The listing marks a significant milestone for WhiteBIT, following rapid growth in 2025, during which WBT surged 160%, reaching an all-time-high of $64.11 and solidifying its position as the 11th-largest cryptocurrency by market capitalization at $10.7 billion, according to CoinGecko.
“Listing WBT on Kraken represents a logical next step in the expansion of the WhiteBIT ecosystem,” said Volodymyr Nosov, Founder and President of W Group, which WhiteBIT is a part of. “It reflects the momentum we’ve built through ecosystem growth, strategic partnerships, and increasing institutional visibility. It’s another important endorsement of WBT’s value and its role in the future of digital finance.”
This momentum has been powered by the expansion of the W Group ecosystem, which WhiteBIT is a part of, including:
- High-profile partnerships, such as the collaboration with Juventus, making WhiteBIT the club’s Official Sleeve and Cryptocurrency Exchange Partner.
- Global market expansion, with new operations in South America and the United States.
- Strategic cooperation in the Middle East, including partnership with Saudi Arabia to develop blockchain infrastructure and CBDC framework.
- Institutional recognition, including WBT’s inclusion in the S&P Crypto Indices, reflecting the token’s growing liquidity and market relevance.
Launched in 2022, WhiteBIT Coin (WBT) is the native utility token of the WhiteBIT platform. It offers significant advantages within the WhiteBIT exchange ecosystem, including reduced trading fees (up to 100% discount), increased referral bonuses (up to 50%), and free daily withdrawals. Users also gain from free AML checks, staking rewards up to 22.1%, and exclusive access to new projects via the WhiteBIT Launchpad.
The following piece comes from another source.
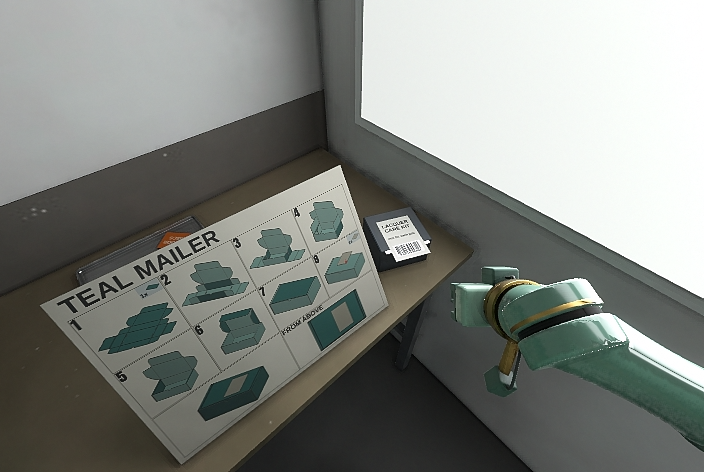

The addition of WBT to Kraken not only expands access for traders worldwide but also reinforces WhiteBIT’s commitment to developing a globally recognized exchange-native coin that delivers utility, liquidity, and long-term value.
About WhiteBIT
WhiteBIT is the largest European cryptocurrency exchange by traffic, offering over 900 trading pairs, 350+ assets, and supporting 8 fiat currencies. Founded in 2018, the platform is a part of W Group which serves more than 35 million customers globally. WhiteBIT collaborates with Visa, FACEIT, FC Juventus and the Ukrainian national football team. The company is dedicated to driving the widespread adoption of blockchain technology worldwide.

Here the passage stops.